Wherever there is incomplete closure of the tricuspid valve leaflets, some blood will always be forced from the higher pressure right ventricle backwards into the lower pressure right atrium. The greater the pressure difference between the two chambers, the higher the velocity of the regurgitating blood. For this reason, if you know (or can reasonably estimate) the pressure of the right atrium, measuring the velocity of the tricuspid regurgitant jet can tell you the pressure in the right ventricle.
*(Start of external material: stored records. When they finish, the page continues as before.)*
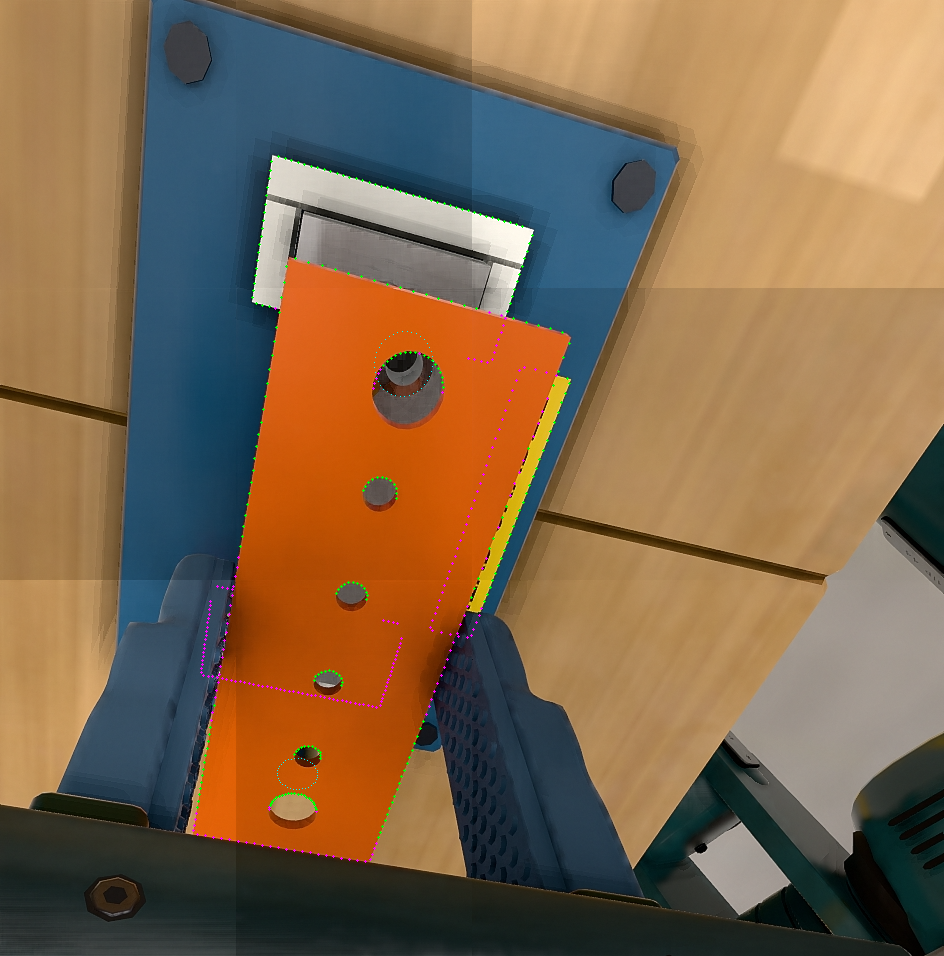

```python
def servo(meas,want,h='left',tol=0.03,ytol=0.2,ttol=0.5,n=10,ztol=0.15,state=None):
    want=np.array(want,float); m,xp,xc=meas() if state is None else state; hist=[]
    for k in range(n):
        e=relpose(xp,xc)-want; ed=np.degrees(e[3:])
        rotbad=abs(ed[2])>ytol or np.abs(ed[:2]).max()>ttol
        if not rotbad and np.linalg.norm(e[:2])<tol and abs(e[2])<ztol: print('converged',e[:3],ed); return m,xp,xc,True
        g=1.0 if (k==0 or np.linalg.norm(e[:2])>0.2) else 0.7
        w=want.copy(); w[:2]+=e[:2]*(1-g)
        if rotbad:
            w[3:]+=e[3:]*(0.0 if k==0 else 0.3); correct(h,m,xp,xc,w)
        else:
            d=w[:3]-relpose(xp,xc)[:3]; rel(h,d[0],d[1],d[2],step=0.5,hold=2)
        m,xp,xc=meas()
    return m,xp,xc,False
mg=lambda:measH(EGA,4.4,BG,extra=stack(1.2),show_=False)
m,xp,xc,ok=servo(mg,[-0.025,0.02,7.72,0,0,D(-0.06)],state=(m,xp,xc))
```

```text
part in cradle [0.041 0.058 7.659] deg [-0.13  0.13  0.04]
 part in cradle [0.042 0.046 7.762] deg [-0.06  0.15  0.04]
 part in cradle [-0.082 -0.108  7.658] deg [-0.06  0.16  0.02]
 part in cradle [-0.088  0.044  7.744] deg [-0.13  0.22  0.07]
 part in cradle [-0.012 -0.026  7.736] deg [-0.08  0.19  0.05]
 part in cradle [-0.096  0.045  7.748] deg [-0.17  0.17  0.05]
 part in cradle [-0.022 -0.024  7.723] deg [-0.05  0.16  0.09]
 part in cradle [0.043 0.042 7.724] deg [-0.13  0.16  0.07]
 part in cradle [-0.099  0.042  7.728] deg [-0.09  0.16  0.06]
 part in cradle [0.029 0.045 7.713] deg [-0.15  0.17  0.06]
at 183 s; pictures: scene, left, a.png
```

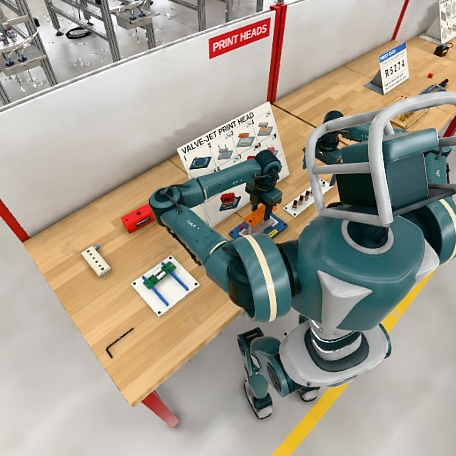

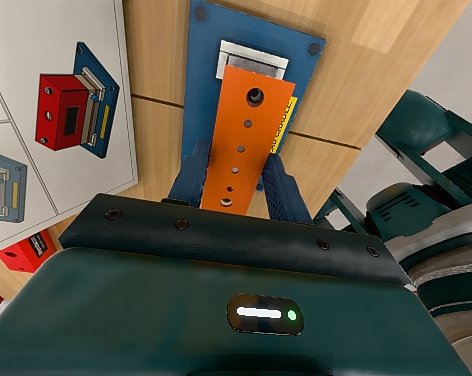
How to estimate pulmonary pressures

Tricuspid regurgitation is very common, and even animals without significant cardiac disease are likely to have a small jet. In animals with pulmonary hypertension, dilatation of the right ventricle in response to elevated pressures stretches the tricuspid annulus. This means that the tricuspid valve leaflets do not meet as well upon closure, and often results in regurgitation of mild or greater severity. This is fortuitous for the echocardiographer: it means that in the very patient group that you most need an estimation of pressures, you will invariably be presented with an easy means of obtaining it.

Annular dilatation

Above: Left: Normal sized annulus with good leaflet coaptation. Right: Dilated annulus which pulls the leaflets apart and prevents them from creating a tight seal during ventricular systole.


Pulmonary artery systolic pressure can be estimated quickly and easily from the tricuspid regurgitant jet using Continuous Wave (CW) Doppler. All phased array probes should give you CW Doppler capability, but it is usually absent when using a microconvex probe.
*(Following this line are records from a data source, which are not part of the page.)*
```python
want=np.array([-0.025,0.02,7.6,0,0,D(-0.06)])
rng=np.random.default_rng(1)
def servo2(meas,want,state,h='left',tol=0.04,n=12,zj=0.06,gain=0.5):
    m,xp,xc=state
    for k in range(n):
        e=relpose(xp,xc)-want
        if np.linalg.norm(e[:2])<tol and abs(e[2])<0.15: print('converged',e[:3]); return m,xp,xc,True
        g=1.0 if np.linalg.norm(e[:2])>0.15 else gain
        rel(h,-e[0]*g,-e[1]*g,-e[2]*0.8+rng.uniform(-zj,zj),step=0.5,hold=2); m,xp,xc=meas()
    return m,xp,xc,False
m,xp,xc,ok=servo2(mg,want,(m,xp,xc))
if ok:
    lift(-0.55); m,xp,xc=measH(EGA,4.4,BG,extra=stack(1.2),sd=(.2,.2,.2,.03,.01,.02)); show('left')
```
An ultrasound machine with a reasonable colour Doppler frame rate and good sensitivity makes obtaining a trace so much easier. Colour Doppler allows you to see the regurgitant jet clearly, and therefore align your Continuous Wave beam with it, maximising your chances to obtaining a clear trace. It is best to take measurements from a number of different views, and even some modified ones (a foreshortened apical view is demonstrated in the video below), in order to find the best trace you can. The demonstration video is taken on a normal patient, but remember that in patients with pulmonary hypertension, there is likely to be significant tricuspid regurgitation, making your job a lot easier!
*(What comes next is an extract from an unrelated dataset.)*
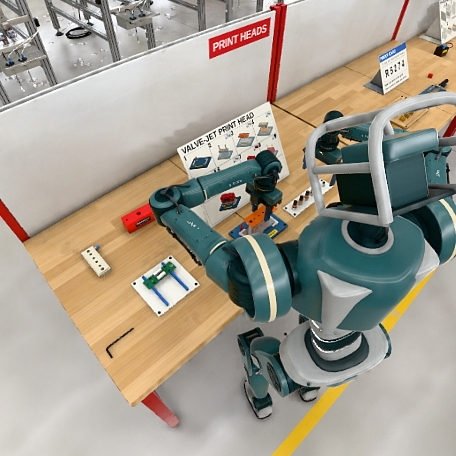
In canine echocardiography, right atrial pressure is subjectively estimated based primarily on the size of the right atrium. Kittleson and Kienle (2014) suggest adding 5mmHg if the right atrium appears normal in size, 10mmHg if it appears enlarged but without any other signs of right sided heart failure, and 15mmHg if it’s enlarged and accompanied by signs of right sided heart failure. This is then added to the pressure gradient obtained from the CW Doppler trace through the tricuspid regurgitant jet. However, it may be easier to simply be aware that anything over 3m/s warrants further investigation, with the implications of such findings dependent upon the aetiology and on the patient’s symptoms.


A word of caution

It is important to remember that the peak CW Doppler velocity cannot be interpreted in isolation. Occasionally, no regurgitation may be present. In addition, where tricuspid regurgitation is very severe, this method may underestimate pulmonary pressures. In such a situation, right atrial pressure is likely to also be so severely elevated that the pressure gradient between the two chambers will be lower. Always look at the overall picture and interpret in context. Is the right ventricle dilated? Is there septal flattening? Is the pulmonary artery dilated? These are strong indicators of pulmonary hypertension, too. You can view more examples here.



Borgarelli M, Abbot J, Braz-Ruivo L, et al. Prevalence and prognostic significance of pulmonary hypertension in dogs with myxomatous mitral valve degeneration. J Vet Intern Med 2015;29:569–574.

Kittleson M., Kienle R. (2014). Pulmonary arterial and systemic arterial hypertension. Small Animal Cardiovascular Medicine. 433–449.